Люди и нравы Древней Руси - страница 19
Церковь христианская за века своего существования накопила громадный опыт по части ориентировки в разных общественных ситуациях. На русской почве это должно было сказаться в трезвом и бытовом подходе к решению задач молодого феодального общества со всеми его противоречиями.

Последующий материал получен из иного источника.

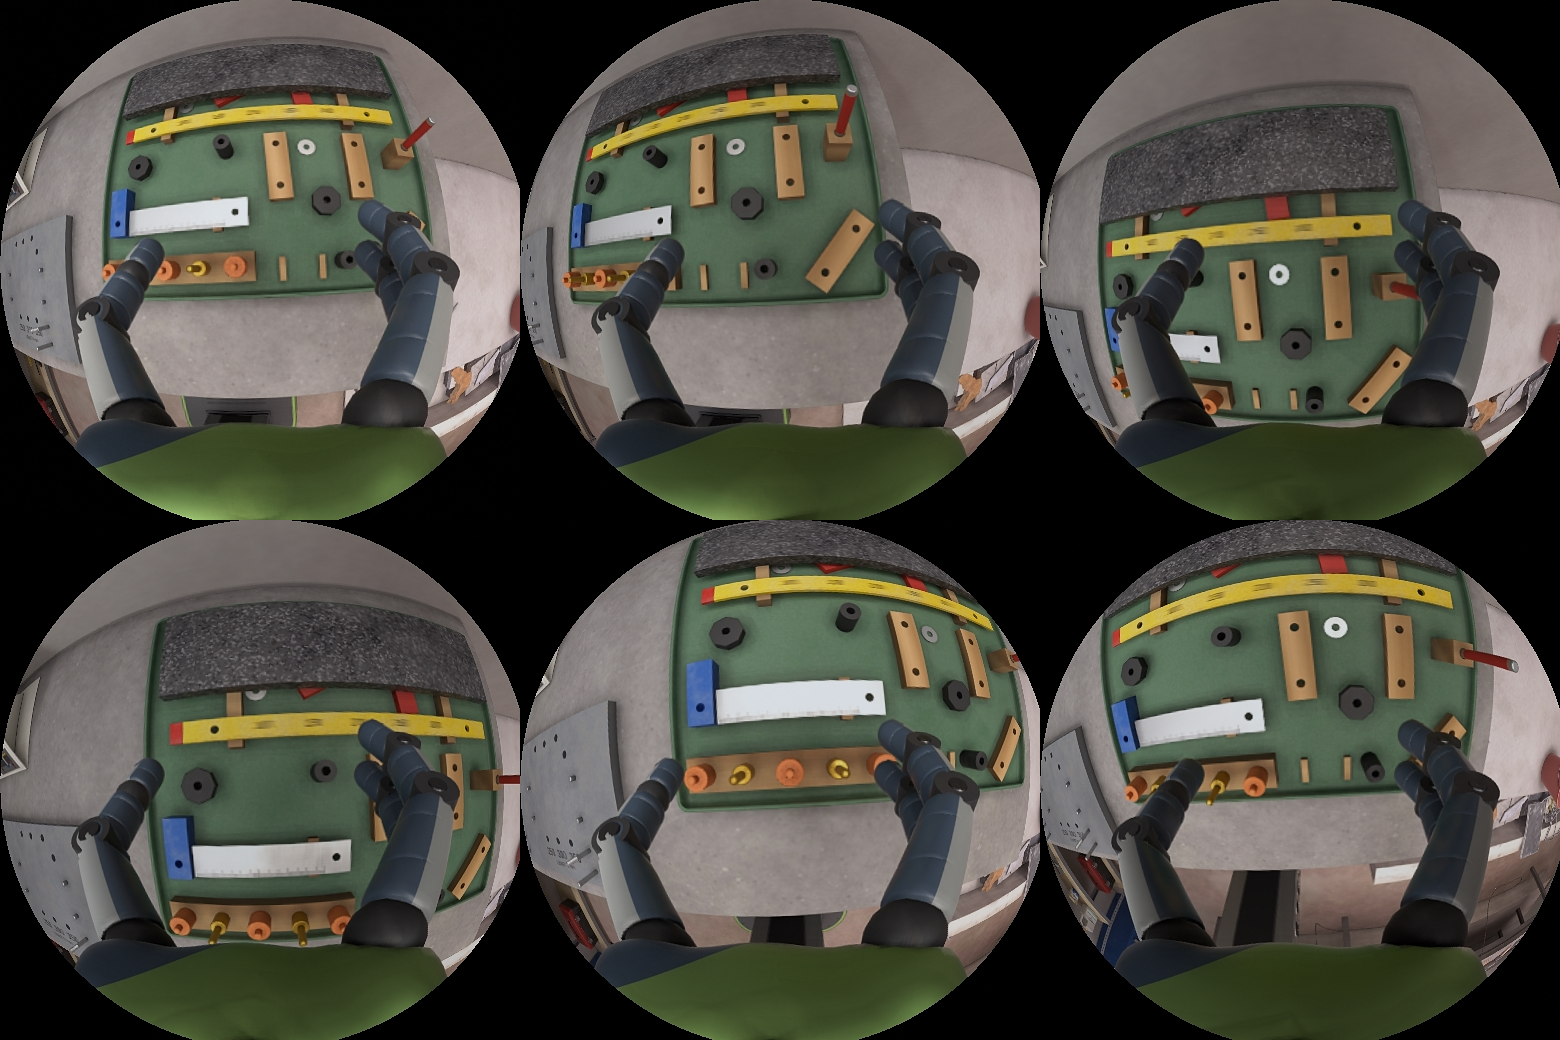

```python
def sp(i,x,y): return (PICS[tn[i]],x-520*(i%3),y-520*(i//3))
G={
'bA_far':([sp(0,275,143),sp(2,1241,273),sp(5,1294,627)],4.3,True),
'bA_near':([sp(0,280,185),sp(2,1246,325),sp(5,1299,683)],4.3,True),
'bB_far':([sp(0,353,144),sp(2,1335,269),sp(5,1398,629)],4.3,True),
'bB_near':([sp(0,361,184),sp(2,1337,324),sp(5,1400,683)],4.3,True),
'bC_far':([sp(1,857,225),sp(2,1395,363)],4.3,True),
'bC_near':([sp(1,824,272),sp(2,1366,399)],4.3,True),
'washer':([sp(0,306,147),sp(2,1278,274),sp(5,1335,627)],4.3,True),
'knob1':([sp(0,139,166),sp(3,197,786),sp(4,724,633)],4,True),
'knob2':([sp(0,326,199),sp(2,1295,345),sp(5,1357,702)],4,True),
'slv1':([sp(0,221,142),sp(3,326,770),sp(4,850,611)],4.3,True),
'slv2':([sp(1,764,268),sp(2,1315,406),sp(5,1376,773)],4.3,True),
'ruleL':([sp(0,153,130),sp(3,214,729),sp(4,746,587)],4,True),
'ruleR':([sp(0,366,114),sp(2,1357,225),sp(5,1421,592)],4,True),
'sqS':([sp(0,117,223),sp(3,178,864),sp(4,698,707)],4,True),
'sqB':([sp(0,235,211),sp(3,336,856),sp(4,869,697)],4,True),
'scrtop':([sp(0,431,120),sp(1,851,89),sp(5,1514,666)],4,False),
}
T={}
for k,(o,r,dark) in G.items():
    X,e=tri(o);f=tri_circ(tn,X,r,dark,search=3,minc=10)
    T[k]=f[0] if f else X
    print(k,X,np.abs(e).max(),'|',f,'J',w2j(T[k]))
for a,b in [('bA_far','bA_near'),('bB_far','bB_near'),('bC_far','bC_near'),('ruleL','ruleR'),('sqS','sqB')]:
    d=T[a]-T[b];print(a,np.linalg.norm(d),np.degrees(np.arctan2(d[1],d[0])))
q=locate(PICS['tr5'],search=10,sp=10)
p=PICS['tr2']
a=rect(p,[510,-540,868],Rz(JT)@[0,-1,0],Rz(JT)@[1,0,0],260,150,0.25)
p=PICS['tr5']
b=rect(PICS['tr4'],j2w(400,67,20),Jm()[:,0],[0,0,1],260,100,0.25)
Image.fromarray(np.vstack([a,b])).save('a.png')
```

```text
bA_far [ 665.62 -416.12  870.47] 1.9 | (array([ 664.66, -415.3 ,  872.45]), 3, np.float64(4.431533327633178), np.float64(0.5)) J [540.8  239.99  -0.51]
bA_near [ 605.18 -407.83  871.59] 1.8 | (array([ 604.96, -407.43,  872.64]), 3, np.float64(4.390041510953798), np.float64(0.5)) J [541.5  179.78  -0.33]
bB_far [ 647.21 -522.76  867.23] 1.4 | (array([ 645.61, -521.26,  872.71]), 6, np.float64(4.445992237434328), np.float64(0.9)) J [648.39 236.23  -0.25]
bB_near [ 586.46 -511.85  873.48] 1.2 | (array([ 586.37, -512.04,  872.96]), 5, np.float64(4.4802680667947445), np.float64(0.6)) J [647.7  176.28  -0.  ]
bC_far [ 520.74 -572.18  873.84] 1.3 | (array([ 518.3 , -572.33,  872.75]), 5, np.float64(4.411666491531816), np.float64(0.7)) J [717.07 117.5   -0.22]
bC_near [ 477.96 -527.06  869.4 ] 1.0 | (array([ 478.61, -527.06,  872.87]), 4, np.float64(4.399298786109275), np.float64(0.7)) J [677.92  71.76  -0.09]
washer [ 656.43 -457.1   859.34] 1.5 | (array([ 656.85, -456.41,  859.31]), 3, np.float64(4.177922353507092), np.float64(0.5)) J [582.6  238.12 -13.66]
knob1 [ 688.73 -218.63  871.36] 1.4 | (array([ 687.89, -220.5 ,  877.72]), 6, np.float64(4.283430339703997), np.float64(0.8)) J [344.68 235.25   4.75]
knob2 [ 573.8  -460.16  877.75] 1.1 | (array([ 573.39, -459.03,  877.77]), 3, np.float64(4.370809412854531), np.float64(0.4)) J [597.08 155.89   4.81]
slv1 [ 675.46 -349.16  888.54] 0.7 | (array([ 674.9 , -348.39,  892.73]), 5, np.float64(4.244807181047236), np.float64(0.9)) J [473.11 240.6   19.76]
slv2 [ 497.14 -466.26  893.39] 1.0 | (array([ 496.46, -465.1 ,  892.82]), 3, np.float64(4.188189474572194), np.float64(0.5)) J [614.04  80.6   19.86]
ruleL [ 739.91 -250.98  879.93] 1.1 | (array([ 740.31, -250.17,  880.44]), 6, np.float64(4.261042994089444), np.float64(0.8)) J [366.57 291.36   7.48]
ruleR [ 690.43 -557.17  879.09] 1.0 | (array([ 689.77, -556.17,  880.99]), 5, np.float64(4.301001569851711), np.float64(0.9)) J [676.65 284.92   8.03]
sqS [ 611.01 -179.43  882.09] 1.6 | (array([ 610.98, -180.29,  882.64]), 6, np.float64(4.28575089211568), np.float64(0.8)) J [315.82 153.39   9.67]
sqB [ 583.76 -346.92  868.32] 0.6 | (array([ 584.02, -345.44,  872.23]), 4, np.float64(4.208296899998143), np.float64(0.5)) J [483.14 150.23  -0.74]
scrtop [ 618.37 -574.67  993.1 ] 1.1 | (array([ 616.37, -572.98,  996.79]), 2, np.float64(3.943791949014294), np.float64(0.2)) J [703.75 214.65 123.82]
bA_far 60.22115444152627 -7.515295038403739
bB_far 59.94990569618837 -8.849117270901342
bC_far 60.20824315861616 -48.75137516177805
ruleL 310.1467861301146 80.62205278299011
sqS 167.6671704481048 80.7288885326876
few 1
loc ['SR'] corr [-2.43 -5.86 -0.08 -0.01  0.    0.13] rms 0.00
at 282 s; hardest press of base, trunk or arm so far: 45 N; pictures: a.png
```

Так, вставал вопрос о крещеном челядине: можно ли продать его в руки некрещеного «купца» (покупателя)? Чем реже на первых порах встречался такой челядин, тем категоричнее был ответ: «…крестьяна человека ни жидовину, ни еретику [не] продати», а такого «купца» (купившего христианина и затем продавшего его) «достоит отврещи [отвратить] сего злаго начинания наученьем и наказаньем многым, аще не послушает, яко иноязычник и мытарь имети» (отлучить от церкви).[50] Но и продажа «поганым» (язычникам) челядина вообще (независимо от его крещения) тоже осуждалась как грех и сопровождалась лишением причащения на год и присуждением дюжины поклонов на каждой заутрене и каждой вечерне в течение года.[51]
Одним из требований к кандидату в священство, дьяконство и даже причетничество было, чтобы это не был человек, который «челядь друча [томил] голодом и наготою, страдою [работой] насилье творя».[52] Также и священнику запрещалось принимать «принос» (приношение) «в божий жертвенник» как от «неверных», «корчемников» и «волхвов», так и от «томящих челядь свою гладом и ранами», если они не покаются; и сам священник в личной жизни призывался «строить» дом свой «нетомительно» и «нищих на свою работу без любве не нудить».[53]
Особый подход рекомендовался священнику к «несвободным» и в вопросе о посте: «великим людям» в посту не полагалось по вторникам и четвергам «дважды днем ясти», устав разрешал это только «старым и немощным и сиротам и молодым детям», а не «совершеным» (то есть совершеннолетним) и «свободным» (противопоставлено «сиротам»).[54] Душегубцев, то есть убийц, церковь карала в зависимости от обстоятельств различными епитимьями; например, даже смерть ребенка, которого не окрестили «небрежением родитель», каралась трехлетним постом «за душегубье». Один священник прямо задал епископу (Нифонту) вопрос: а если «в роботе суть душегубци» (то есть если убийство несвободного случилось во время работы)? Епископ повелел ему «на полы дати» (дать епитимью в половинном размере) и даже «льжае» (легче), и пояснил: «Не волни бо, рече, суть» (ибо не по воле это сделано).[55] В XIII веке всякому «исповедающемуся», то есть мирянину, преподавался совет «миловать» «свою челядь»: «…дажь им потребная; наказай же я на добро [учи их добру] не яростию, но яко дети своя».[56]
Мотив голодания и холодания дворовой челяди, звучащий в приведенных наставлениях, несомненно отражал подлинную черту жизни «дома» господствующего класса, хотя у Заточника эта черта связывается специально с дурным домоводством «гордой и величавой» жены, которая «дом у мужа своего разоряет и раб своих не удержает» (не бережет, не старается удержать), и рабы «единогласно» про нее говорят: «Дай же Бог той жене спесивой сухотою болеть, что она нас не бережет».[57] Но ведь и «злая жена» заняла такое видное место у Заточника потому, что в жизни не была редкостью (и не слушала учительных предостережений церковника).